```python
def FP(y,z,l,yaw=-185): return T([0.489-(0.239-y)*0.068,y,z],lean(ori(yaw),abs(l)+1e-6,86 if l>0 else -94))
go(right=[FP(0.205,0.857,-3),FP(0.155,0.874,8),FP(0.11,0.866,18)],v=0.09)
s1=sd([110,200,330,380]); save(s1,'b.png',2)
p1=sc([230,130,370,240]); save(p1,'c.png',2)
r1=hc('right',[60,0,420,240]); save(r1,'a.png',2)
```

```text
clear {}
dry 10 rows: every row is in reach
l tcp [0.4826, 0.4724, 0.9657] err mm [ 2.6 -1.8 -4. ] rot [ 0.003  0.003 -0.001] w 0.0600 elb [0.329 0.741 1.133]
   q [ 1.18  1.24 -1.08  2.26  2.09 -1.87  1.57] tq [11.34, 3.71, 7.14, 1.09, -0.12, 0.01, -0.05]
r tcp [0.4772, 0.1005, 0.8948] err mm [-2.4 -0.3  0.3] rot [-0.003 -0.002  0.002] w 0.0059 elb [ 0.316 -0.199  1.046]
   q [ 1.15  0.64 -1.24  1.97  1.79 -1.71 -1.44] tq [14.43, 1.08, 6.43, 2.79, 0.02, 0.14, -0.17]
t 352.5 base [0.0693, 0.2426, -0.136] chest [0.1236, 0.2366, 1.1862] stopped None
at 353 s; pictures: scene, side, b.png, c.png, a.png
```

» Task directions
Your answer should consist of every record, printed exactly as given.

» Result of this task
```python
def FP(y,z,l,yaw=-185): return T([0.489-(0.239-y)*0.068,y,z],lean(ori(yaw),abs(l)+1e-6,86 if l>0 else -94))
go(right=[FP(0.205,0.857,-3),FP(0.155,0.874,8),FP(0.11,0.866,18)],v=0.09)
s1=sd([110,200,330,380]); save(s1,'b.png',2)
p1=sc([230,130,370,240]); save(p1,'c.png',2)
r1=hc('right',[60,0,420,240]); save(r1,'a.png',2)
```

```text
clear {}
dry 10 rows: every row is in reach
l tcp [0.4826, 0.4724, 0.9657] err mm [ 2.6 -1.8 -4. ] rot [ 0.003  0.003 -0.001] w 0.0600 elb [0.329 0.741 1.133]
   q [ 1.18  1.24 -1.08  2.26  2.09 -1.87  1.57] tq [11.34, 3.71, 7.14, 1.09, -0.12, 0.01, -0.05]
r tcp [0.4772, 0.1005, 0.8948] err mm [-2.4 -0.3  0.3] rot [-0.003 -0.002  0.002] w 0.0059 elb [ 0.316 -0.199  1.046]
   q [ 1.15  0.64 -1.24  1.97  1.79 -1.71 -1.44] tq [14.43, 1.08, 6.43, 2.79, 0.02, 0.14, -0.17]
t 352.5 base [0.0693, 0.2426, -0.136] chest [0.1236, 0.2366, 1.1862] stopped None
at 353 s; pictures: scene, side, b.png, c.png, a.png
```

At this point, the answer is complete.